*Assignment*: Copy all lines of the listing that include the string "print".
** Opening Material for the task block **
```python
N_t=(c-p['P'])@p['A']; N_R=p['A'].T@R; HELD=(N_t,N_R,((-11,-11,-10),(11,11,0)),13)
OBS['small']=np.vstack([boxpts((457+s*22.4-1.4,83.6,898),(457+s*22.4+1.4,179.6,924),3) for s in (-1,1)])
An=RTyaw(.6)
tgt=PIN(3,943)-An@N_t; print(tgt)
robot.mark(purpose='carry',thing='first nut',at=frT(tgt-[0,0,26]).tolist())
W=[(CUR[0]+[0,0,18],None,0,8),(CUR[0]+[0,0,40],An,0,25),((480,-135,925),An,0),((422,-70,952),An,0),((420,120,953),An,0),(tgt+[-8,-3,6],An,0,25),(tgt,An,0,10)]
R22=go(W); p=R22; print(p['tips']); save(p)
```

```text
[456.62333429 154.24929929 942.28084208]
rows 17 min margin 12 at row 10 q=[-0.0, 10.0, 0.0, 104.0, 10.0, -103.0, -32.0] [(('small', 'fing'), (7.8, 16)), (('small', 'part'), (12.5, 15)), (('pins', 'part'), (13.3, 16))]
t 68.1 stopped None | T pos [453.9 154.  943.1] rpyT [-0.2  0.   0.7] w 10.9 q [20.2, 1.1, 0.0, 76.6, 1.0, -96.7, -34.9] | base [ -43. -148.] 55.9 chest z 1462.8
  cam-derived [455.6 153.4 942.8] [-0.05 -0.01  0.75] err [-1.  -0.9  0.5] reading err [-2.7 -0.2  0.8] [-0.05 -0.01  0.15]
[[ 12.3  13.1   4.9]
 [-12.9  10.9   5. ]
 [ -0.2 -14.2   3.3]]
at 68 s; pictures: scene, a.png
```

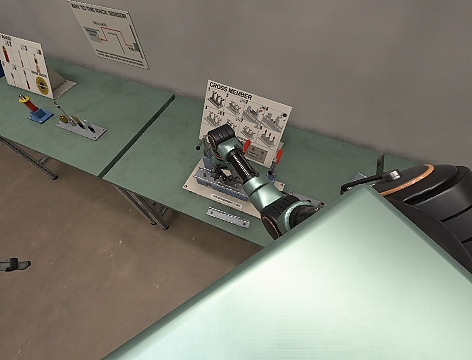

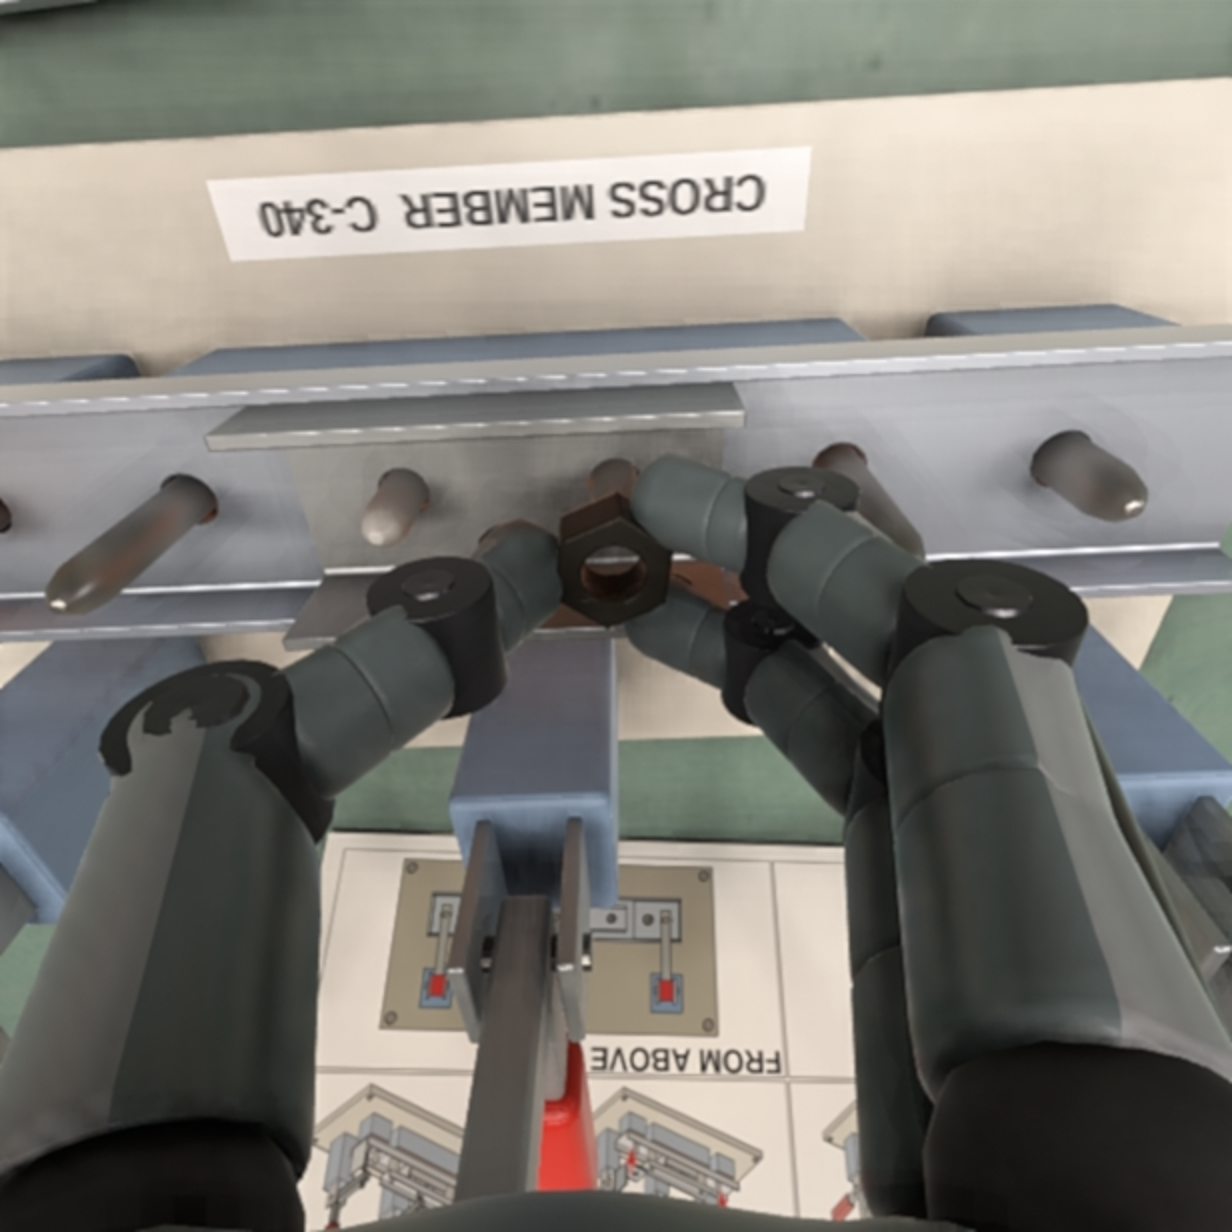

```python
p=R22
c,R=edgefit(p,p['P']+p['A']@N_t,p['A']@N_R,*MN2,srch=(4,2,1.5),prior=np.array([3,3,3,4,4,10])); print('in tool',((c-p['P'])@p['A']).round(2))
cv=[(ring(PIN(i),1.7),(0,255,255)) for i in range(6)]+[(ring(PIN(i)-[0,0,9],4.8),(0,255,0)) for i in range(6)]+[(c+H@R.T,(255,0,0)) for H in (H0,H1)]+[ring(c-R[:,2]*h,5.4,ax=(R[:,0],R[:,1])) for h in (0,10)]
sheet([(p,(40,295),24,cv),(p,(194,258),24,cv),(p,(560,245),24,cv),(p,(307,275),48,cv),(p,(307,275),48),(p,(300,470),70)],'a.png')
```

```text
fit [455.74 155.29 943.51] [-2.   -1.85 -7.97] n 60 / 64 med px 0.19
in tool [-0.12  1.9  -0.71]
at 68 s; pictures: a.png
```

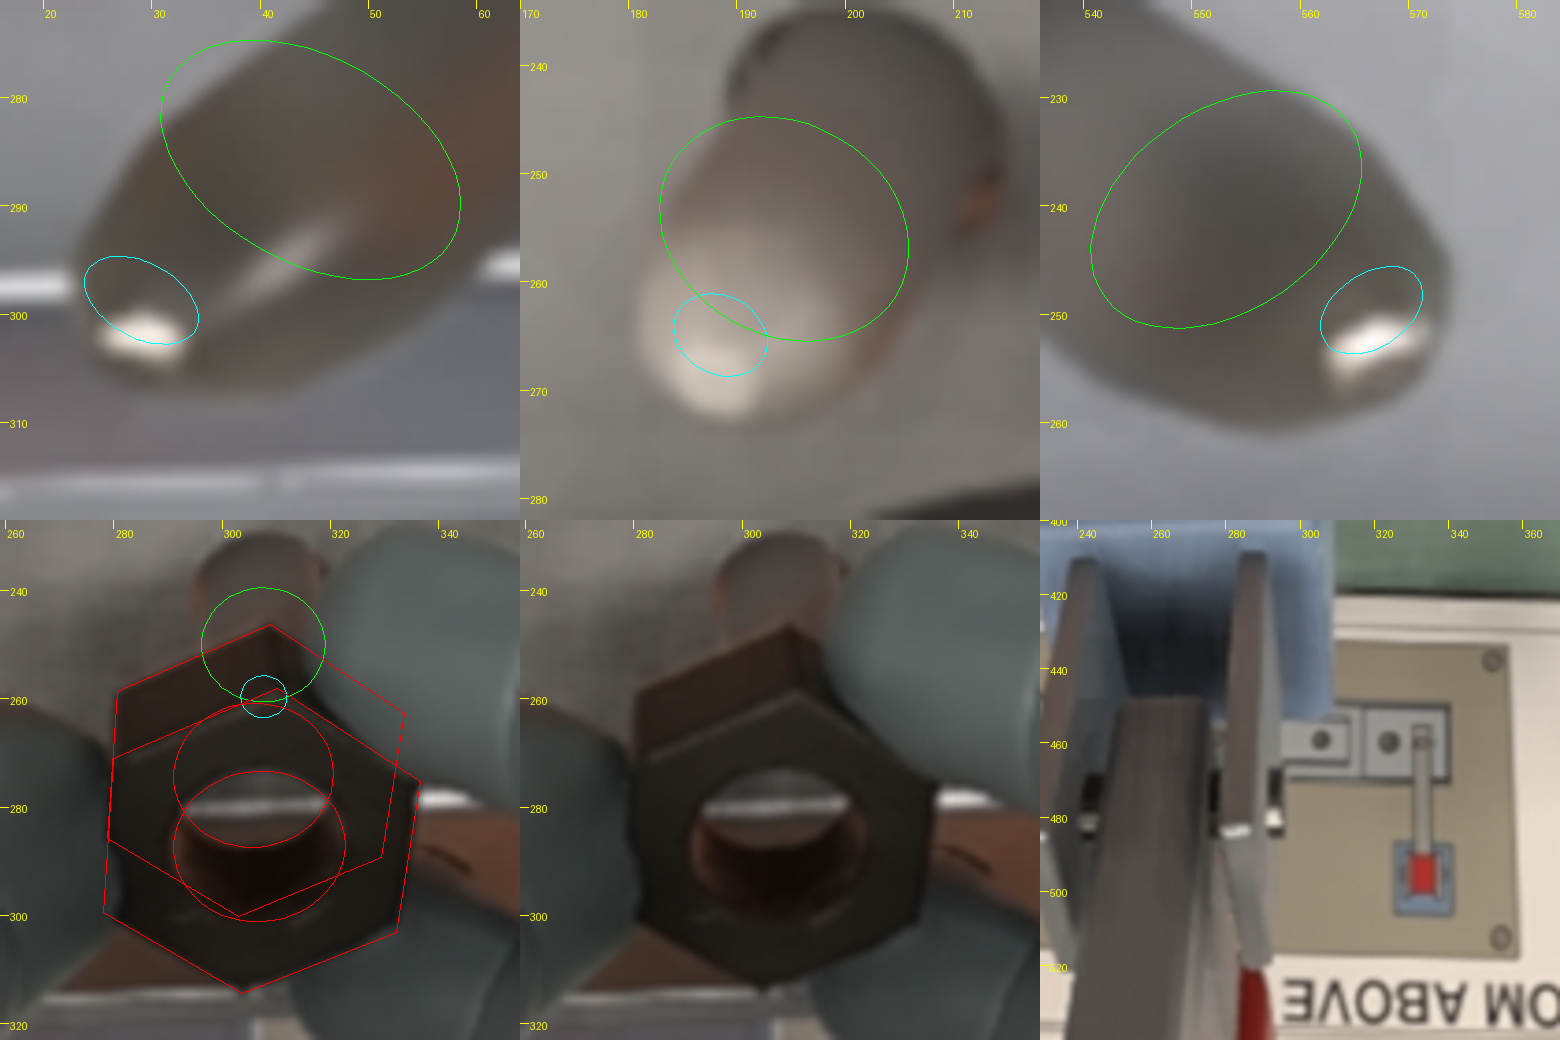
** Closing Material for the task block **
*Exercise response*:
tgt=PIN(3,943)-An@N_t; print(tgt)
R22=go(W); p=R22; print(p['tips']); save(p)
c,R=edgefit(p,p['P']+p['A']@N_t,p['A']@N_R,*MN2,srch=(4,2,1.5),prior=np.array([3,3,3,4,4,10])); print('in tool',((c-p['P'])@p['A']).round(2))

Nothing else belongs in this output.